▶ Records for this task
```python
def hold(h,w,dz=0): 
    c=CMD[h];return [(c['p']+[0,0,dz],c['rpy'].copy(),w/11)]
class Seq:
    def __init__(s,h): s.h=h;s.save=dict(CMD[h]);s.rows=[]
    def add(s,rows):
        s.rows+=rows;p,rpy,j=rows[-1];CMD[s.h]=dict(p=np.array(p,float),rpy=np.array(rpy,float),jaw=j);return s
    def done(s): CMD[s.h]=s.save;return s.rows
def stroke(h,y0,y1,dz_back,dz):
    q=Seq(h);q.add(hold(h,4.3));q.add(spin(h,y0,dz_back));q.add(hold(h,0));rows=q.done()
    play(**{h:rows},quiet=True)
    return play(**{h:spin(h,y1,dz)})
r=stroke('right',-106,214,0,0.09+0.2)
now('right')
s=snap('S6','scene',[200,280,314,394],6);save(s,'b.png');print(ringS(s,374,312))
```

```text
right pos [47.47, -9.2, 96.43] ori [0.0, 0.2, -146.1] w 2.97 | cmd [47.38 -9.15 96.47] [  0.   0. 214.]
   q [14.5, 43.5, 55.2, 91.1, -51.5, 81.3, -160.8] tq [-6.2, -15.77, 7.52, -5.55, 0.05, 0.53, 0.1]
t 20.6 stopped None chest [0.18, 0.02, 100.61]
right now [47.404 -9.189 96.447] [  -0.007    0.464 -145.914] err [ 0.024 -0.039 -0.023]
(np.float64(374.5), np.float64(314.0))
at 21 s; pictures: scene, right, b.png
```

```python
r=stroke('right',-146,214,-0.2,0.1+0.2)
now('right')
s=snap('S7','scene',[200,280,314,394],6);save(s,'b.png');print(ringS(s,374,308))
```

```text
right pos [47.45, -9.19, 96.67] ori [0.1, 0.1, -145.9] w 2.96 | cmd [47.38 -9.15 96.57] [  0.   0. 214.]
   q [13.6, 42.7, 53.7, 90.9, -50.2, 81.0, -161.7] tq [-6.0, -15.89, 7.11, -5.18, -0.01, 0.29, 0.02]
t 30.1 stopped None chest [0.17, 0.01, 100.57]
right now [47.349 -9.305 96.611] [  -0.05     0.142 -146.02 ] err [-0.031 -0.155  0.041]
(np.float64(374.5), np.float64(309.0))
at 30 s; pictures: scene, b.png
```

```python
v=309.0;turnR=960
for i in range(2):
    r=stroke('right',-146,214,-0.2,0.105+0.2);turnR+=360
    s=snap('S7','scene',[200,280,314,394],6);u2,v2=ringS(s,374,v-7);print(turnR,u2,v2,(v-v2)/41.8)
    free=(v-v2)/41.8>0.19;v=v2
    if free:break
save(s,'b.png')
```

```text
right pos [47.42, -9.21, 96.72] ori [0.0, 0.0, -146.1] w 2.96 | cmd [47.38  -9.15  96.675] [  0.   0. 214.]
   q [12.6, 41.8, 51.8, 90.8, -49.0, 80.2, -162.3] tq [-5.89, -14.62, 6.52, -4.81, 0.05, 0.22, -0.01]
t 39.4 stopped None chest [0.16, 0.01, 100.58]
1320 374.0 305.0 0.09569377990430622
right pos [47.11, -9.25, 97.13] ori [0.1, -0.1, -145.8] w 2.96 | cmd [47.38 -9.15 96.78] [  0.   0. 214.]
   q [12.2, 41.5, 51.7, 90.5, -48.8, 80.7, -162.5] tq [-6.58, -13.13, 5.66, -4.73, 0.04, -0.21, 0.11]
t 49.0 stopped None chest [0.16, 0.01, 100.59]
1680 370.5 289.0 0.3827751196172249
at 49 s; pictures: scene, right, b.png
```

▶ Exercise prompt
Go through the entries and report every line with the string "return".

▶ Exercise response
    c=CMD[h];return [(c['p']+[0,0,dz],c['rpy'].copy(),w/11)]
        s.rows+=rows;p,rpy,j=rows[-1];CMD[s.h]=dict(p=np.array(p,float),rpy=np.array(rpy,float),jaw=j);return s
    def done(s): CMD[s.h]=s.save;return s.rows
    return play(**{h:spin(h,y1,dz)})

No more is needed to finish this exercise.